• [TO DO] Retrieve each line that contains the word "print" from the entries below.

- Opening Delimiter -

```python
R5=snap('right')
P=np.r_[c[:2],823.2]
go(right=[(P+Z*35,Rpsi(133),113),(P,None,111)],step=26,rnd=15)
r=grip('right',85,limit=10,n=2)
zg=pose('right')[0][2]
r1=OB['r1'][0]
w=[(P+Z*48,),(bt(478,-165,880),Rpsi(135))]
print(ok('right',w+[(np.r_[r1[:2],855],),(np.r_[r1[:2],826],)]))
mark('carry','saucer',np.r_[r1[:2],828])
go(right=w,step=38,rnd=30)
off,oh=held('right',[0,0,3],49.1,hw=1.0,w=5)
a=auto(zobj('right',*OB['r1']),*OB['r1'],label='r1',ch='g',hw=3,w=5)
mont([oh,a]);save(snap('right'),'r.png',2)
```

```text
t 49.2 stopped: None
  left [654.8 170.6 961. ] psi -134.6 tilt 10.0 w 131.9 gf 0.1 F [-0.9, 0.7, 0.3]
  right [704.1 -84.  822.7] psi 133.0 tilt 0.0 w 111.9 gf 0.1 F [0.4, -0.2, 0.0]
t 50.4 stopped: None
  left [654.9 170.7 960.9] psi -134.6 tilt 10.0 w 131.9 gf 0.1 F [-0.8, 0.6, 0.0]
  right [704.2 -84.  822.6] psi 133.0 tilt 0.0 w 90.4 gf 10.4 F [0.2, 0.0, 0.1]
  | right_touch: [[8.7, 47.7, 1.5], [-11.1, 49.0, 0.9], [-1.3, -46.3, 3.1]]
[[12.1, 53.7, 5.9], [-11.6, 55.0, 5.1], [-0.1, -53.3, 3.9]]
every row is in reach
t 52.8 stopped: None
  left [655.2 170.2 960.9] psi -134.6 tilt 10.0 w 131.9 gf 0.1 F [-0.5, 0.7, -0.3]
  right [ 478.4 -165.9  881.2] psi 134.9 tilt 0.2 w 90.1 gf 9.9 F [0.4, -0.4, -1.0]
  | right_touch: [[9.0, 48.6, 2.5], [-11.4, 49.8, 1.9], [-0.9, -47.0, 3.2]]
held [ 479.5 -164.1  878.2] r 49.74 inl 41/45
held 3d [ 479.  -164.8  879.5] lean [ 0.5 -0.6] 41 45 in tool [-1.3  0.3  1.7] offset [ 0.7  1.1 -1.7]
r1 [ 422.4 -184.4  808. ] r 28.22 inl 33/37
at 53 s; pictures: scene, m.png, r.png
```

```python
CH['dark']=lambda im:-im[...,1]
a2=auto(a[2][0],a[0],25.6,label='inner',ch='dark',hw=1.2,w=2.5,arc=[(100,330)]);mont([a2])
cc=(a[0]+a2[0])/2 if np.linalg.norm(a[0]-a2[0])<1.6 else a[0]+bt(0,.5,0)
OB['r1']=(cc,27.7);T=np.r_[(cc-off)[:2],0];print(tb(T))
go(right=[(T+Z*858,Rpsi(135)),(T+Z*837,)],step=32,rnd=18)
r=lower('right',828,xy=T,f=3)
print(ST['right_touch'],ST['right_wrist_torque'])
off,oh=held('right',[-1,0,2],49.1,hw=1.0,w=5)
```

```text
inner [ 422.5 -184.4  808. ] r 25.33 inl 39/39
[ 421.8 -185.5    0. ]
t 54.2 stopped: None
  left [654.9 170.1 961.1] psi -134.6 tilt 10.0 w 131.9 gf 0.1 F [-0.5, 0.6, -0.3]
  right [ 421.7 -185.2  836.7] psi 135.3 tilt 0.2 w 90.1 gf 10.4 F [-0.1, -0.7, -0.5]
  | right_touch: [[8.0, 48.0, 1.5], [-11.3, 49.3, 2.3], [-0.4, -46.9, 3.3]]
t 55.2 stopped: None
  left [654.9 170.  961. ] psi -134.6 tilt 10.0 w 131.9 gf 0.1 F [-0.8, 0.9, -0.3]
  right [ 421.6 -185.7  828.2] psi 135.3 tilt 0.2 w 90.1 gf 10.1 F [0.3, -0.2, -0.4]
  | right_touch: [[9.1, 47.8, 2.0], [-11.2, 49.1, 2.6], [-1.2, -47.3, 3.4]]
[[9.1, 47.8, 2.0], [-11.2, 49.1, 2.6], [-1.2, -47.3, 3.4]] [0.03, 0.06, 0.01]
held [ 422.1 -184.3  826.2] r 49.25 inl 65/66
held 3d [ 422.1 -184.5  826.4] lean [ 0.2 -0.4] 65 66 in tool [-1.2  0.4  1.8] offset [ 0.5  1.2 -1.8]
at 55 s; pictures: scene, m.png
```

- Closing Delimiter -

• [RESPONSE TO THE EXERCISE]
print(ok('right',w+[(np.r_[r1[:2],855],),(np.r_[r1[:2],826],)]))
OB['r1']=(cc,27.7);T=np.r_[(cc-off)[:2],0];print(tb(T))
print(ST['right_touch'],ST['right_wrist_torque'])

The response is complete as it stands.